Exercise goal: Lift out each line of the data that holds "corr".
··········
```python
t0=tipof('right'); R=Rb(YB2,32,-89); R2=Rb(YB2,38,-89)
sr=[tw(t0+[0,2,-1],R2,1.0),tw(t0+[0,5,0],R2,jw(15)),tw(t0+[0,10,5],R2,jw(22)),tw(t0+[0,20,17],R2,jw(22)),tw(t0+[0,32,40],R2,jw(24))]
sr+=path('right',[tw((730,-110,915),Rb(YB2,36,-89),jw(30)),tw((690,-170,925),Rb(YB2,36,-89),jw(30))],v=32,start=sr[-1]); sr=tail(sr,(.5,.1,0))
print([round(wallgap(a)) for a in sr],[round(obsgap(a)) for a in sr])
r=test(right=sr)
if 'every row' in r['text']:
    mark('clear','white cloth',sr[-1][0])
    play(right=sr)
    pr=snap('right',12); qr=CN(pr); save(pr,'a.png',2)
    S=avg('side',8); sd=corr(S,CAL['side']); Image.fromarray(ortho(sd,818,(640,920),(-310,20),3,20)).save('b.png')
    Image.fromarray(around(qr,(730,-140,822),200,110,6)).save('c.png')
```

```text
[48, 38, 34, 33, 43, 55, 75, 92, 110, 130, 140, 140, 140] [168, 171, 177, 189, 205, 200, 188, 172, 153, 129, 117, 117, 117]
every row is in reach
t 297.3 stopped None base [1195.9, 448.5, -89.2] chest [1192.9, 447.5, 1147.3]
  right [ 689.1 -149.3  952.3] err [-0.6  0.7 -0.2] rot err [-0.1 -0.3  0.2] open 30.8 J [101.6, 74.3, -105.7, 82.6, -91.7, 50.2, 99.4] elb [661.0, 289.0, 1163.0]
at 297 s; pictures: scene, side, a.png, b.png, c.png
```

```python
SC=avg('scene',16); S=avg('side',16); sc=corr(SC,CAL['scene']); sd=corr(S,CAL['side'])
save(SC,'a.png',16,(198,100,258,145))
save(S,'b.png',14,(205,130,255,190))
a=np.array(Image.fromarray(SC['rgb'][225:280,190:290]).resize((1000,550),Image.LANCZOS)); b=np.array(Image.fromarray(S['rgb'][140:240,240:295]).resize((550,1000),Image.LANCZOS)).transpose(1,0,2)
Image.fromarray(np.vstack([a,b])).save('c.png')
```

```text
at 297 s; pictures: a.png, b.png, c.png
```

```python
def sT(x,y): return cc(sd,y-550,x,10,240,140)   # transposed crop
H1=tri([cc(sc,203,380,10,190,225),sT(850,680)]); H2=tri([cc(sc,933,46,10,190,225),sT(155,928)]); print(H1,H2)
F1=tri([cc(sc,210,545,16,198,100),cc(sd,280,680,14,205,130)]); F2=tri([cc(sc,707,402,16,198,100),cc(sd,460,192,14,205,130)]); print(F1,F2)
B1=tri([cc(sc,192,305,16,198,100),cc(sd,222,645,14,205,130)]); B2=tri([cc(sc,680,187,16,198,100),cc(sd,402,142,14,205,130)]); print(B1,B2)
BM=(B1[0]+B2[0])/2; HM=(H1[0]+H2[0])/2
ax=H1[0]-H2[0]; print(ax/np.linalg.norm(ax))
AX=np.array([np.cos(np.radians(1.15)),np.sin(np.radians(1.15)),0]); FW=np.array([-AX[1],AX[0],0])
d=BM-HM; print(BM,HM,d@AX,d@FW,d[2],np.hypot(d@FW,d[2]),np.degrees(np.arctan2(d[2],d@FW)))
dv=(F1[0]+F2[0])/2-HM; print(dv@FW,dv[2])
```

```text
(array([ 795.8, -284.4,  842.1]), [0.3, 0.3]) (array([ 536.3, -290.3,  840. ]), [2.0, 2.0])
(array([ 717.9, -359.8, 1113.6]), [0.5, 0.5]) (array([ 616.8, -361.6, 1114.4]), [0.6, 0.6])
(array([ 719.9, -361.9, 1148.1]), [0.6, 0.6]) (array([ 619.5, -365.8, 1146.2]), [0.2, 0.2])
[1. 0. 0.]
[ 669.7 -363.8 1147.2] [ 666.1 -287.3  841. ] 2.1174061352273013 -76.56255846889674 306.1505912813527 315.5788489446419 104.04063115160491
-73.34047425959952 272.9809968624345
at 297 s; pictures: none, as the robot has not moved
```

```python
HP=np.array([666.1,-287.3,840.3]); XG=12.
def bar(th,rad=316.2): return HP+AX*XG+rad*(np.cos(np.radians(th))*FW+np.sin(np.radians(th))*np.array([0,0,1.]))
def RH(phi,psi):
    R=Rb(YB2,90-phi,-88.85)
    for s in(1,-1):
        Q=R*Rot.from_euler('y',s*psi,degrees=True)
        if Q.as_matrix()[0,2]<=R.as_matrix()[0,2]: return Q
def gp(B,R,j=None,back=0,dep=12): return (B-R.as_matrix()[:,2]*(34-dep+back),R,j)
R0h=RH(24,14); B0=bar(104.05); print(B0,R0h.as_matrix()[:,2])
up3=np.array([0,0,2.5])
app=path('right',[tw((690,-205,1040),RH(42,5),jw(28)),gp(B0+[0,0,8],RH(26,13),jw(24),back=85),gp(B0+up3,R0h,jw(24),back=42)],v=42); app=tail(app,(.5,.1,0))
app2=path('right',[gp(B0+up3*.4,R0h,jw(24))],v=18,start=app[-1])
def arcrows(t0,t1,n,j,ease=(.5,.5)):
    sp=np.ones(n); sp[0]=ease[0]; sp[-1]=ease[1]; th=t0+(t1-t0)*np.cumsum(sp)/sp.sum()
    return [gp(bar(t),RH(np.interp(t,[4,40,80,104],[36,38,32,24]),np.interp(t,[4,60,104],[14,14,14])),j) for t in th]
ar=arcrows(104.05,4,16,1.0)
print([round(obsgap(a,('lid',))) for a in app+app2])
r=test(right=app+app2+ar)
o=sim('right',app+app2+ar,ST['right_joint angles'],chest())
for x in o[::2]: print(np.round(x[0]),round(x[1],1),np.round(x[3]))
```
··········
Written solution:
    S=avg('side',8); sd=corr(S,CAL['side']); Image.fromarray(ortho(sd,818,(640,920),(-310,20),3,20)).save('b.png')
SC=avg('scene',16); S=avg('side',16); sc=corr(SC,CAL['scene']); sd=corr(S,CAL['side'])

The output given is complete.